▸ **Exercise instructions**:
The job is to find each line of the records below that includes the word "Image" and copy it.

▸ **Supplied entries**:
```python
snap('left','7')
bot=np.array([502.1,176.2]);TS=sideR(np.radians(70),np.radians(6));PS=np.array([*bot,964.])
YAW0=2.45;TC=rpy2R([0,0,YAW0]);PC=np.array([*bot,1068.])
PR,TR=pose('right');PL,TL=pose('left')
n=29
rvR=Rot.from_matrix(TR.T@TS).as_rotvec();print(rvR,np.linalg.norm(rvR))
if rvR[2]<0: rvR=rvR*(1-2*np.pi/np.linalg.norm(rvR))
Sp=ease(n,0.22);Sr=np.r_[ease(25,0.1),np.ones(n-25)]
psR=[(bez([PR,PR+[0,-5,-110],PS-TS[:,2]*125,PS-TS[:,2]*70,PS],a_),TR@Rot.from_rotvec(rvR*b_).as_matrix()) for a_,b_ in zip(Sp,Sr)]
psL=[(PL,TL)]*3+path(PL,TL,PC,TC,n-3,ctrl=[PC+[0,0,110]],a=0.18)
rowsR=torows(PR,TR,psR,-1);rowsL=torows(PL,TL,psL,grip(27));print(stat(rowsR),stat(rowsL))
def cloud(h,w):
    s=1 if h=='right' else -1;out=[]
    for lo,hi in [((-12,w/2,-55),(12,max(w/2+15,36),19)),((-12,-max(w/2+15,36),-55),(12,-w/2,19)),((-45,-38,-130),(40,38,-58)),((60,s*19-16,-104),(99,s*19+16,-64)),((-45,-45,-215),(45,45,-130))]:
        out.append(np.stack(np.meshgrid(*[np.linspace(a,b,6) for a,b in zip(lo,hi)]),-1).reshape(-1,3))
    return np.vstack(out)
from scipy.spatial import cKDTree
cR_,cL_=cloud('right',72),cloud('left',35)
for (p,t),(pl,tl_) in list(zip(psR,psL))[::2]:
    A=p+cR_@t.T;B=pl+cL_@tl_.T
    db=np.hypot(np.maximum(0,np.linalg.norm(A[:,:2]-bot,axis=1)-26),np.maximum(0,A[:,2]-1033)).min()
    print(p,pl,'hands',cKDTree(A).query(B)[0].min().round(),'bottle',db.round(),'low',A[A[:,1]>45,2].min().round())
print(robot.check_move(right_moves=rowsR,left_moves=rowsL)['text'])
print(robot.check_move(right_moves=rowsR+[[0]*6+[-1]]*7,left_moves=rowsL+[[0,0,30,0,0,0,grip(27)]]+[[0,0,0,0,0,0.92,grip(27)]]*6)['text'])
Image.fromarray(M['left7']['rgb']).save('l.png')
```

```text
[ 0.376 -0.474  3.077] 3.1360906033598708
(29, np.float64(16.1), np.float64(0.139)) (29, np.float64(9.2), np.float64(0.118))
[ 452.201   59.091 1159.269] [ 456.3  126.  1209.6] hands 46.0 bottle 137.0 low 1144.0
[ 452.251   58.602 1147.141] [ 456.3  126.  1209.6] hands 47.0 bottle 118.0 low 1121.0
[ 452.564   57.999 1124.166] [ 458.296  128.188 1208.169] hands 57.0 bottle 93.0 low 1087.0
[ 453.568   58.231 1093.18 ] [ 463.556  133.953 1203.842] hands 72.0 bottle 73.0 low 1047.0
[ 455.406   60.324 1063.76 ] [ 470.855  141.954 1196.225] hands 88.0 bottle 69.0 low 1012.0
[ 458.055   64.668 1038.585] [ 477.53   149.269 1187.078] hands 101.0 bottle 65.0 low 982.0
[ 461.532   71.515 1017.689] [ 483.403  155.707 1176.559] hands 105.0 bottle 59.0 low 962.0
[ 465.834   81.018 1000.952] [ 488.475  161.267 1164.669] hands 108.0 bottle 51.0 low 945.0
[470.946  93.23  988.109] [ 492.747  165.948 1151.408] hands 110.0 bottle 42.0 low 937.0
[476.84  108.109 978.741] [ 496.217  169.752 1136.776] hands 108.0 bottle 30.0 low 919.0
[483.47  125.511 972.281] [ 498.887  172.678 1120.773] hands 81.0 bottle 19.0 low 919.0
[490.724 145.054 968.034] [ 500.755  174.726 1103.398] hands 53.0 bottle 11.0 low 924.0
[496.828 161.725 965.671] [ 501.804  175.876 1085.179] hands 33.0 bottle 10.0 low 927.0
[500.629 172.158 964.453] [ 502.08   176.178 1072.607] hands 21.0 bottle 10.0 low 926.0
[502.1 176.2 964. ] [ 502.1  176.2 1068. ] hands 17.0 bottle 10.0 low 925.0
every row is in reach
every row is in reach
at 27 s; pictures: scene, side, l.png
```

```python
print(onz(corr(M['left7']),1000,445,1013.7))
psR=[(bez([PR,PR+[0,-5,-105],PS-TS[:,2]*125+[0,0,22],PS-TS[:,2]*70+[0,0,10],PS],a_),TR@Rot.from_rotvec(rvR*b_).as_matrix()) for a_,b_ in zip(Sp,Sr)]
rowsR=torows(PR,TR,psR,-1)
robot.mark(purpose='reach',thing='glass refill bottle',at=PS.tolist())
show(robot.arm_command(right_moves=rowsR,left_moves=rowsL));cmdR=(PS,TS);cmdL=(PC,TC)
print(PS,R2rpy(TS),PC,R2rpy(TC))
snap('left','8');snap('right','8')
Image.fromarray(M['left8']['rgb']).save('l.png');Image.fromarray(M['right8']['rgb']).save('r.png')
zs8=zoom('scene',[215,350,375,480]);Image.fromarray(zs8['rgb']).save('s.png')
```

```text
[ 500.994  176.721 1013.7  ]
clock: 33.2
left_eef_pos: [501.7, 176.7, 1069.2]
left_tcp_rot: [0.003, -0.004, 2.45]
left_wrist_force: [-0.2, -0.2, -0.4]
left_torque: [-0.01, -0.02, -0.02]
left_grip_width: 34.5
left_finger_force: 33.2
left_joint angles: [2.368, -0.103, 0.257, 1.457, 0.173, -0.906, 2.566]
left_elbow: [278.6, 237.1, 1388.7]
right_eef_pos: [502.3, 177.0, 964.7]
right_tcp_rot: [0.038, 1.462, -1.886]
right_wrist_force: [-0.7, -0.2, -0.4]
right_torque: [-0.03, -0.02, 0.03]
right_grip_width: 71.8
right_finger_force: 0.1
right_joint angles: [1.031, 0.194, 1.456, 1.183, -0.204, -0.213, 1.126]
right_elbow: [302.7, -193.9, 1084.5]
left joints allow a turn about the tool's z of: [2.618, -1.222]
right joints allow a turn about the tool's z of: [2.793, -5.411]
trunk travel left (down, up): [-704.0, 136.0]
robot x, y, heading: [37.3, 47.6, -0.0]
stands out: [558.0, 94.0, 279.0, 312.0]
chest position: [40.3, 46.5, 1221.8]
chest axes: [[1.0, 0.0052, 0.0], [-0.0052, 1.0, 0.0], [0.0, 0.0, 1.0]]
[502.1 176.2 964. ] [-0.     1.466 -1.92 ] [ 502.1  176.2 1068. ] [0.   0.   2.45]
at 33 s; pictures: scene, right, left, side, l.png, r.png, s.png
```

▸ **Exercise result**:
Image.fromarray(M['left7']['rgb']).save('l.png')
Image.fromarray(M['left8']['rgb']).save('l.png');Image.fromarray(M['right8']['rgb']).save('r.png')
zs8=zoom('scene',[215,350,375,480]);Image.fromarray(zs8['rgb']).save('s.png')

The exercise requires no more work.